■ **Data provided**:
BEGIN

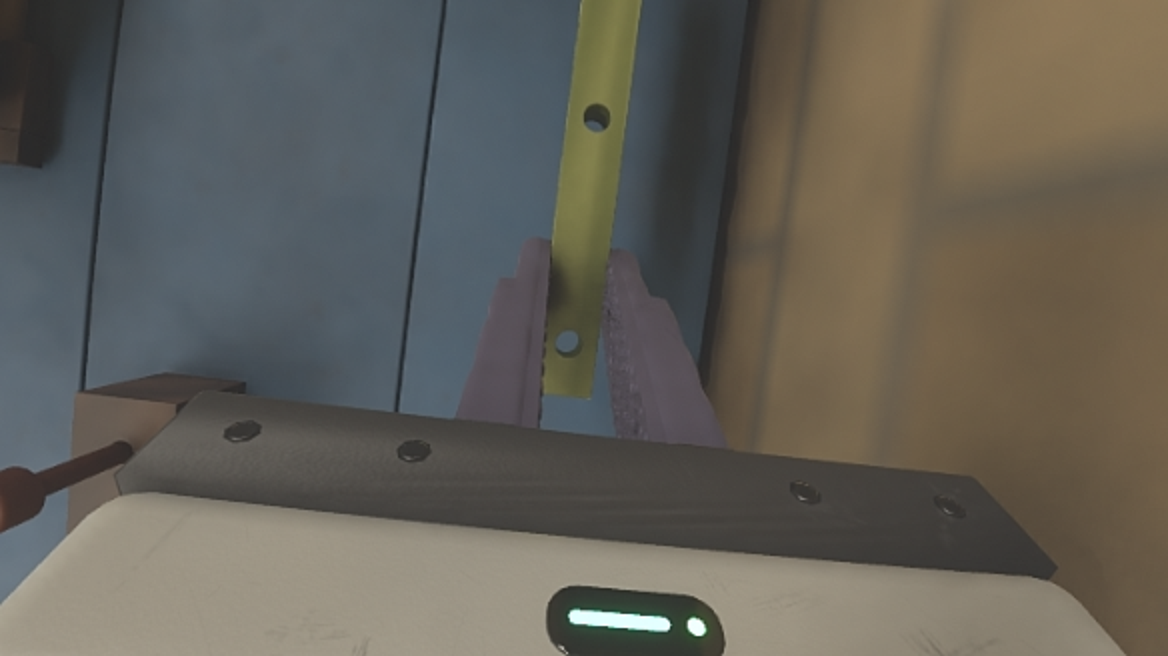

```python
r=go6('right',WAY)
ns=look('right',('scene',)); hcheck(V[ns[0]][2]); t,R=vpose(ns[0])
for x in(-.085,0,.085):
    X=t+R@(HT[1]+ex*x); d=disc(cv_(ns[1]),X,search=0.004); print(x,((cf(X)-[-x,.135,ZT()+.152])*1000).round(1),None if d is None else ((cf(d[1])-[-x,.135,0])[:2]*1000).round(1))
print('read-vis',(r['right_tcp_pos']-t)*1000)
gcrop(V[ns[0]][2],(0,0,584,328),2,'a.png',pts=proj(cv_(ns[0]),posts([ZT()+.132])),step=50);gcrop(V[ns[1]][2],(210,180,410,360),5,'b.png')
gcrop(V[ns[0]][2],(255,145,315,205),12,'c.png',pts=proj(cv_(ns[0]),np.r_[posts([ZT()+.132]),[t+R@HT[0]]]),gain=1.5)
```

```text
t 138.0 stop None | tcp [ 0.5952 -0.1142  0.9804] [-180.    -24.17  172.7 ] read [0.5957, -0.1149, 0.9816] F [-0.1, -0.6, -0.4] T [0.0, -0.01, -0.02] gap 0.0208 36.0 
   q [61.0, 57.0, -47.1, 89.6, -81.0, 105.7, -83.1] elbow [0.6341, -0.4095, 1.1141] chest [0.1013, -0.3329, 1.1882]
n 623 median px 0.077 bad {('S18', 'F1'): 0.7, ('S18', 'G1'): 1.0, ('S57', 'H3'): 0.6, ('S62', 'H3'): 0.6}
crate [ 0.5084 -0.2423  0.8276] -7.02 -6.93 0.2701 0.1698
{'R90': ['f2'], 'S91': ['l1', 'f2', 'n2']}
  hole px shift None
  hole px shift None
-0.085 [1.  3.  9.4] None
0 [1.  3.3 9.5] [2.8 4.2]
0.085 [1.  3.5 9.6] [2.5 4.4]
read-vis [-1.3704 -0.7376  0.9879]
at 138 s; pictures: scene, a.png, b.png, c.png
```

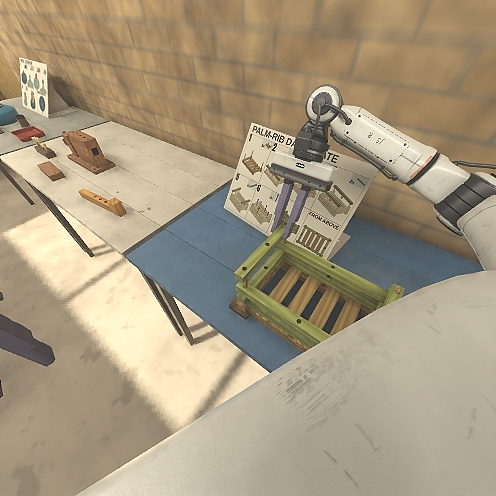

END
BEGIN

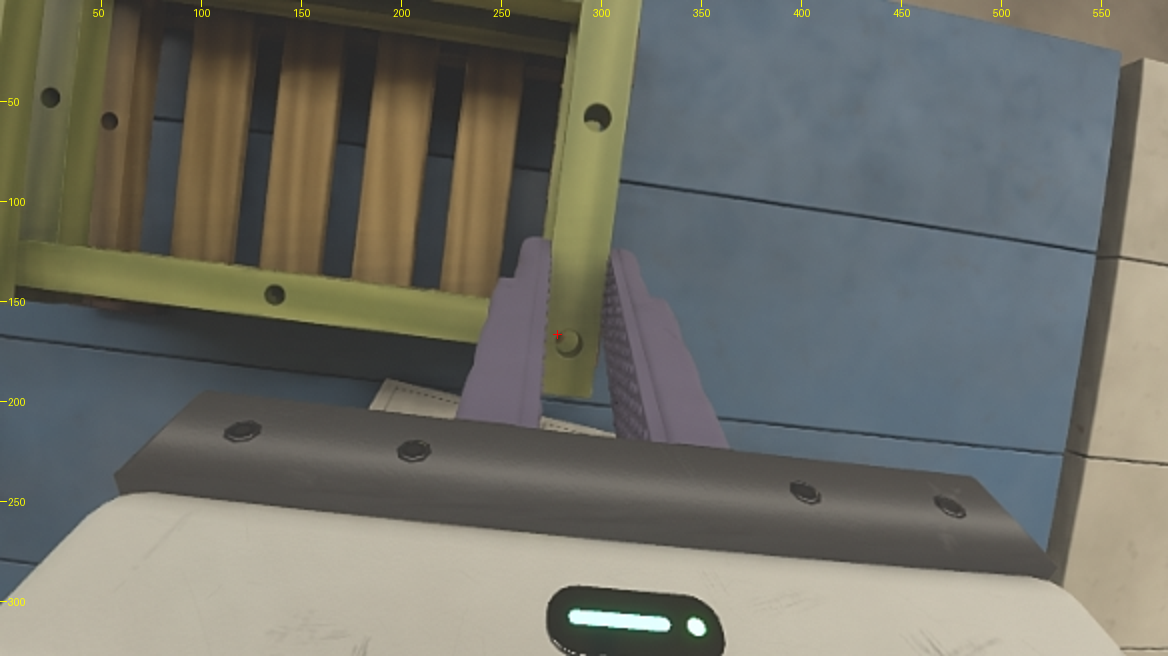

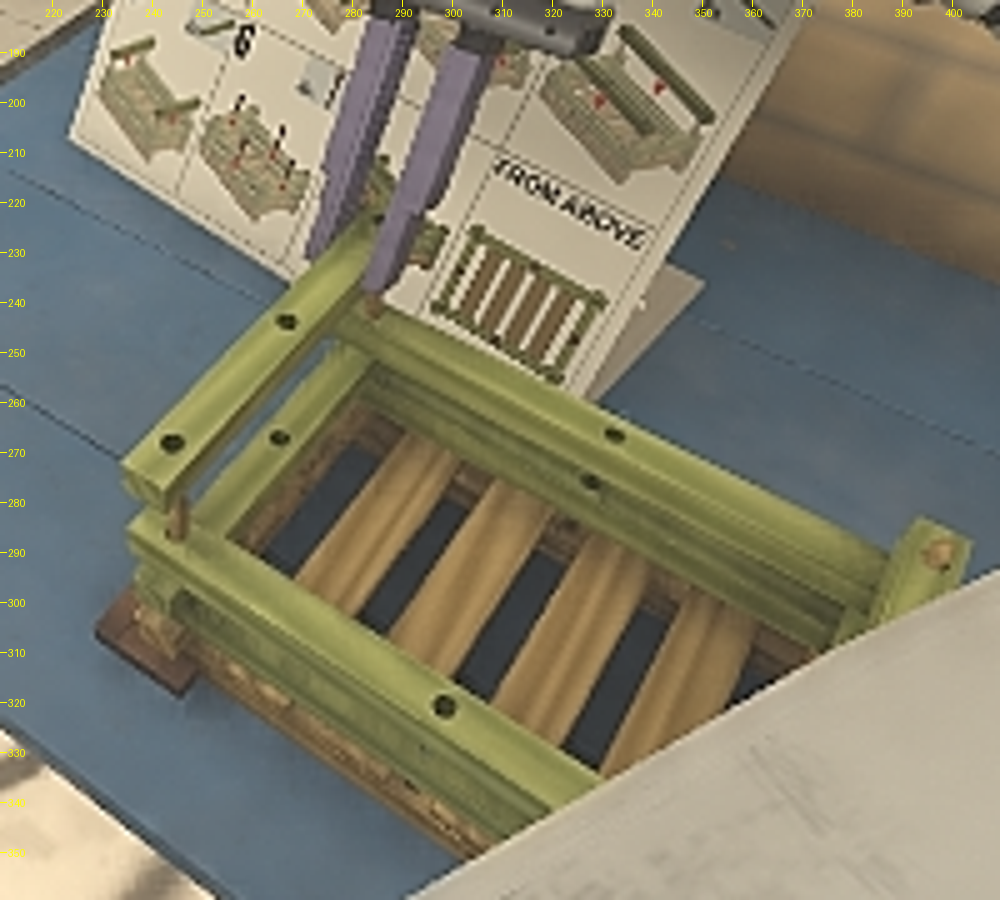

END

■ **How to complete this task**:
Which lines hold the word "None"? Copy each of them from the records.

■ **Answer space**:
    X=t+R@(HT[1]+ex*x); d=disc(cv_(ns[1]),X,search=0.004); print(x,((cf(X)-[-x,.135,ZT()+.152])*1000).round(1),None if d is None else ((cf(d[1])-[-x,.135,0])[:2]*1000).round(1))
t 138.0 stop None | tcp [ 0.5952 -0.1142  0.9804] [-180.    -24.17  172.7 ] read [0.5957, -0.1149, 0.9816] F [-0.1, -0.6, -0.4] T [0.0, -0.01, -0.02] gap 0.0208 36.0 
  hole px shift None
  hole px shift None
-0.085 [1.  3.  9.4] None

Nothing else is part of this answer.